Aubia Communications

Figure it Out: Research in Public Relations

The first step in the four-part Strategic Communications Planning process is research. Before embarking on any plan, you need to figure out what the situation is, who needs to be reached, and what you need them to do to achieve the desired results. Research is usually a brushed-over step in the process due to time or budget constraints. Employers or clients just want to see tangible action, so there is a rush to start doing tactics. Without research, though, you don’t even know if those tactics will achieve the results you need, and you can’t establish a baseline to measure effectiveness against in the evaluation stage.

Figure it Out: Research in Public RelationsTypes of Research

When you begin to plan what research you will need to conduct, there are certain terms you need to know.

Primary v. Secondary

Primary research is research you conduct yourself, such as a focus group you host. Secondary research is research you base on the work of someone else, such as a literature review of what has been studied before about reaching publics in inner-city neighborhoods.

Formal v. Informal

Formal research is objective research you can quantify and replicate, such as content analysis. Informal research is not standardized, though just as useful, and others won’t be able to achieve your exact results, such as man-on-the-street interviews.

Qualitative v. Quantitative  

Qualitative research is research that provides a depth and insight into the subject matter but through methods other than numerical. In focus groups, for example, you can get a better idea of why people hold a particular belief, but you won’t be able to determine that 43 percent of the target public holds that belief. Quantitative research is research that provides that numerical base. Through a formal survey, you can determine that 43 percent of the target public holds a particular belief.

Validity v. Reliability

Validity is the term in research that means you actually studied what you set out to study. Did your research actually find out what you meant to find out? If so, your case is valid. If not, you missed the mark for validity. Reliability is the term in research that means your measurements can be repeated with the same results in future trials. If so, you case is reliable. If not, your case can’t be relied on to be repeated. Think of it as a bullseye on a target. If you’re valid, you will hit the bullseye. If you’re reliable, you will consistently hit the same area on the target.     

Research Methods

There are a variety of ways to obtain the information you need to create a successful Strategic Communications Plan. Each method has its strengths and weaknesses, and you will need to decide which ones best meet your needs and budget.


A primary, formal and quantitative research method, the survey can provide you with valuable information about how a segment of your public believes, feels or acts. Beware, though, of wording your questions and potential responses with bias or information that you can’t use. Also, you want to have a sample size that will bring about the most accurate results. As a rule of thumb in the industry, you aim for a random sample size of at least 384. Depending on your subject matter and form of questionnaire (email, phone, mail, etc.), your sample size can vary as can the cost to conduct this method. Questionnaires are now easier than ever to create, though, with services like SurveyMonkey and PopSurvey.

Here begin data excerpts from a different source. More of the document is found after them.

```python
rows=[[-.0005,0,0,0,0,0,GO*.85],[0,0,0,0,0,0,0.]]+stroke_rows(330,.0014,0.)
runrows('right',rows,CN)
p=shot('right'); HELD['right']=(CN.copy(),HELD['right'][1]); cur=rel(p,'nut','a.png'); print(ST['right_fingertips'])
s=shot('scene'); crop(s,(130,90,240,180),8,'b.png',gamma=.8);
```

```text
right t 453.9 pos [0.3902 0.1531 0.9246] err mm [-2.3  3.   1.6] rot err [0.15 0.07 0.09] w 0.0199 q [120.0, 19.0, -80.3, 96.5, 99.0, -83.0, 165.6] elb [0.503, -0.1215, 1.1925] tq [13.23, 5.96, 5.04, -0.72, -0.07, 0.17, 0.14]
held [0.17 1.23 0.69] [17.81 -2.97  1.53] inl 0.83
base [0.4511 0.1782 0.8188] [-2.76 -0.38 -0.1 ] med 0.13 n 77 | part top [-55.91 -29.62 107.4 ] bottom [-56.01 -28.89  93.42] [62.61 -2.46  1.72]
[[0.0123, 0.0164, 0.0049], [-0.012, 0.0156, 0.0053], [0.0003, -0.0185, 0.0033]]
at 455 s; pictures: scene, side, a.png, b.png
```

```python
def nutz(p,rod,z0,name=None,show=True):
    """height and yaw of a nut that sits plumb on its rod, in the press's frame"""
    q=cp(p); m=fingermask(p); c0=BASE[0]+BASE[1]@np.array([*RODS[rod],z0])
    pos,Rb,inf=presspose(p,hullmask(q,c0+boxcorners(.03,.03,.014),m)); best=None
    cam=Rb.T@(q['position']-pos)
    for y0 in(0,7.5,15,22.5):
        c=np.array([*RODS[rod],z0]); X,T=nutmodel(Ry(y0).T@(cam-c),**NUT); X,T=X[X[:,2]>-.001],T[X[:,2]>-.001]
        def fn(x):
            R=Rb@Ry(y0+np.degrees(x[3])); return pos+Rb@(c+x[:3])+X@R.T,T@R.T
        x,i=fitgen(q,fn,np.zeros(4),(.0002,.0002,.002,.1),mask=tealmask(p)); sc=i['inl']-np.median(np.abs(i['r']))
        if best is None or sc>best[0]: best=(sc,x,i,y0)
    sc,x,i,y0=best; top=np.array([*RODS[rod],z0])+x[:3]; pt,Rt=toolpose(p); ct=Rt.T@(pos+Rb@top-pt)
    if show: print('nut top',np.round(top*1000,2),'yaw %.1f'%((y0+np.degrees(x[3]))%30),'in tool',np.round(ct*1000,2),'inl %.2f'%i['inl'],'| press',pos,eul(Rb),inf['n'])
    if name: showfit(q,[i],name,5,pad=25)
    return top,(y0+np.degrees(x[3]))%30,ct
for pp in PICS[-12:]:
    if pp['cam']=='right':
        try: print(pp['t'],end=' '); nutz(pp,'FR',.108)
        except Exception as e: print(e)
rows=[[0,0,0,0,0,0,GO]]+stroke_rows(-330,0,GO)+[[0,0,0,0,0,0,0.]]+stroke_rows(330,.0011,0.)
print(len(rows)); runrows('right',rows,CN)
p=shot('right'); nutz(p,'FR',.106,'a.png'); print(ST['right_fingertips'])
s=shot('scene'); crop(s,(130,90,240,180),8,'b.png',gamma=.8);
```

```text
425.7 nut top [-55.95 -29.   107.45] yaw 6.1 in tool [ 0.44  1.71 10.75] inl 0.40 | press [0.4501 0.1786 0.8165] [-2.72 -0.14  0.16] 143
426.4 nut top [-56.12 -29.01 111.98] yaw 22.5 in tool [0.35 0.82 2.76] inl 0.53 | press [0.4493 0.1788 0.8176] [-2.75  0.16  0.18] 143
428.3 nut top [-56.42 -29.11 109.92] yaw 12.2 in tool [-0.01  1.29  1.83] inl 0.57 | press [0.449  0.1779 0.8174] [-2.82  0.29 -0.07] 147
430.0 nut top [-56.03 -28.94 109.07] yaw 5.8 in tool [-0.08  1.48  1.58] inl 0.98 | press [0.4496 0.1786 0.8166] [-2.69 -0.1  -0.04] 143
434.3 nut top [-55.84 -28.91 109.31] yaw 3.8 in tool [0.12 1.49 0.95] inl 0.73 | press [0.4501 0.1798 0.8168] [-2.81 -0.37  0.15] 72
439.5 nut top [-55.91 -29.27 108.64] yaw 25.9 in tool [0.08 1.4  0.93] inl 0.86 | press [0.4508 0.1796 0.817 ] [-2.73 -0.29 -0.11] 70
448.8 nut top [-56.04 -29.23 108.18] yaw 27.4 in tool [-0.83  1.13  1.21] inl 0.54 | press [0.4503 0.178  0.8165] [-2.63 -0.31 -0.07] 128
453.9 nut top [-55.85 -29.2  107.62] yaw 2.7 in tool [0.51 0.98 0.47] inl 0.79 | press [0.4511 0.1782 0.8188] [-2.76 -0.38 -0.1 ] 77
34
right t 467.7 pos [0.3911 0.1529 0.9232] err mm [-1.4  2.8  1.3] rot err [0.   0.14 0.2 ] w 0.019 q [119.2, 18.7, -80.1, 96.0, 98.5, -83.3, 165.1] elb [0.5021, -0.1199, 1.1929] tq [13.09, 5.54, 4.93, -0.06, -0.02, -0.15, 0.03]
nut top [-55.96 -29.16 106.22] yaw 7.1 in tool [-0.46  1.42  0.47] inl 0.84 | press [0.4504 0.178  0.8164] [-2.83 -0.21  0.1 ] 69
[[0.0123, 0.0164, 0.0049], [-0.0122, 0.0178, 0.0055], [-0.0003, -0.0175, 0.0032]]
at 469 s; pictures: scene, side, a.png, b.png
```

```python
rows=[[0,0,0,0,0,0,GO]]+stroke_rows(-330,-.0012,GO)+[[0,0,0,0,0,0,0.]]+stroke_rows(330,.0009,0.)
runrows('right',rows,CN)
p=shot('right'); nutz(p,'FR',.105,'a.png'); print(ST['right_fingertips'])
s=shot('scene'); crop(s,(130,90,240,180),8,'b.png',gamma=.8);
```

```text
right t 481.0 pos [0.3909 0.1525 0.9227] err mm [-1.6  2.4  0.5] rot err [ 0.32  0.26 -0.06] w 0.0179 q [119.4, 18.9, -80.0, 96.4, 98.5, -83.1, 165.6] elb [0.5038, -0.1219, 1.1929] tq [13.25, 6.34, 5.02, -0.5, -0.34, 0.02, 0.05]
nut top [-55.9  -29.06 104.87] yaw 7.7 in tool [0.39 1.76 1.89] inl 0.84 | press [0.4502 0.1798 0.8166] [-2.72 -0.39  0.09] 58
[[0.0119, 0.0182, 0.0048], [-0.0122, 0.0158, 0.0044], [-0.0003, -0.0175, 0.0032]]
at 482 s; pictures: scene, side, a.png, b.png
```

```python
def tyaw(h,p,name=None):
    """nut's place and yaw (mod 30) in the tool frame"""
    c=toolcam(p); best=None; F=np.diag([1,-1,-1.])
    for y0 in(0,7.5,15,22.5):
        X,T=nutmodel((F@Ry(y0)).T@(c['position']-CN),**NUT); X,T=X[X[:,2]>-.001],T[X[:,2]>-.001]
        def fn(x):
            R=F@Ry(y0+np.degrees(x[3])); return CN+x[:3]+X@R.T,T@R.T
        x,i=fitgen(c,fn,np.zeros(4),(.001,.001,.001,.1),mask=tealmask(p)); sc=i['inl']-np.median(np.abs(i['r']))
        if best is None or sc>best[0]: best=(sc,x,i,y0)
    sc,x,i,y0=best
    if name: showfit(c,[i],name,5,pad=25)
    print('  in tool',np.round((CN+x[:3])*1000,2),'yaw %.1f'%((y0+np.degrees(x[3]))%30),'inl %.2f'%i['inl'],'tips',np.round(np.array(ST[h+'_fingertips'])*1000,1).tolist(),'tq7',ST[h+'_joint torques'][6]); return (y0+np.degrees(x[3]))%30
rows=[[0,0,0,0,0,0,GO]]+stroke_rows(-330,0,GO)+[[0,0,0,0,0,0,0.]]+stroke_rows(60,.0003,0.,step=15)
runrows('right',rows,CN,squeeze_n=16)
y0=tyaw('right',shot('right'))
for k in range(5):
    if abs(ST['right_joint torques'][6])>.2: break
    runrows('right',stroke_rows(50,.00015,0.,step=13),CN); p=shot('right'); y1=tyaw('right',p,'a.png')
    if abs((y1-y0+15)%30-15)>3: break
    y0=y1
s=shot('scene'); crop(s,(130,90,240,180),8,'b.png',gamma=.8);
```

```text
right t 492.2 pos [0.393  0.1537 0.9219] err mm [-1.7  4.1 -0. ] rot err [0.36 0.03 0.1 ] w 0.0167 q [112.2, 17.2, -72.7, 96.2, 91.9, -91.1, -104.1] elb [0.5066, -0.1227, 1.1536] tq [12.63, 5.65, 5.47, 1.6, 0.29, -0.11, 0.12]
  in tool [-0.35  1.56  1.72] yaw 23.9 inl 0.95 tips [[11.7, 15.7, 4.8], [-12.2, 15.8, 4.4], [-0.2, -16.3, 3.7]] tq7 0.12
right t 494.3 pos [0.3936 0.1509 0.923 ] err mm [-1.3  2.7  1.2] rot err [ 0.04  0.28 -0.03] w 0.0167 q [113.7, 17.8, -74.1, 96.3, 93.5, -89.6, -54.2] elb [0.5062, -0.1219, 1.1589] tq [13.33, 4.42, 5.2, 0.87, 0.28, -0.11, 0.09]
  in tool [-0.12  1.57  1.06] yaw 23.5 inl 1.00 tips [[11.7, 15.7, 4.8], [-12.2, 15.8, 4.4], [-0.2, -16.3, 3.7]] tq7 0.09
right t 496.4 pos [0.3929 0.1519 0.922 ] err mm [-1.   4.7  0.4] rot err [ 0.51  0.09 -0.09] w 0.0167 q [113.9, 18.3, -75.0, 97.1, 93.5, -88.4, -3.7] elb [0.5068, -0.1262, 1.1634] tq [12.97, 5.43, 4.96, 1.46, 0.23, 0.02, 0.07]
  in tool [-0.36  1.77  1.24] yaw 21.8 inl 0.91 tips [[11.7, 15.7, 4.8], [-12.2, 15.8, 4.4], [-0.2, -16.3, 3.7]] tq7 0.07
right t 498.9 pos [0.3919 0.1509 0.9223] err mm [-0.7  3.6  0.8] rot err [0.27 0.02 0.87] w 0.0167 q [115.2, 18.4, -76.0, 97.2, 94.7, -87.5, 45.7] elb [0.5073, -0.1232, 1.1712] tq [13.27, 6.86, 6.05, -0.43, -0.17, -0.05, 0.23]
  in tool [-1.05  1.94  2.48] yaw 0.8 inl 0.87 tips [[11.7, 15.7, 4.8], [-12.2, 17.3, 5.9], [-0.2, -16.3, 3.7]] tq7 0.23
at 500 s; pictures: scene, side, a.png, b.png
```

Depending on how it is conducted, the interview can vary on what type of research method it is. If open-ended questions are posed, this will result in informal and qualitative responses. If questions follow a strict script of closed answers, then the interview will yield formal and quantitative responses. Open-ended interviews can help you get in-depth information not available through more standardized methods like a survey. Interview questions, like the survey, need to be carefully developed to avoid leading or biasing the subject. Access to key players is a concern that needs to be addressed before deciding on this avenue.

Content Analysis

A secondary, formal and quantitative research method, the content analysis allows you to study materials and messages related to your subject matter. This is a very standardized research method using coding mechanisms to identify trends. Depending on your expertise level, you may consider seeking assistance for this method.

Case Study

A primary, informal and qualitative research method, a case study investigates a subject to understand what has worked and what hasn’t worked in the past. Best used with “how” and “why” questions, case studies are very involved methods that use literature reviews to determine what research is already out there on a subject. (I’m currently conducting a case study on the need for employee multicultural communications programs, using Robert K. Yin’s book “Case Study Research: Design and Methods.” I highly recommend this book if you want to delve into case study research.)

Focus Group

A primary, informal and qualitative method of research, focus groups bring a segment of your target public together to delve into open discussion to learn about their beliefs, feelings and actions. Again, the facilitator for focus groups must be cautious to word questions without leading or bias, and it is recommended the researcher not facilitate but observe these groups.

Research is vital to the success of a Strategic Communications Plan. The more of it you do at the beginning, the better you will be able to evaluate at the end. What is your preferred research method?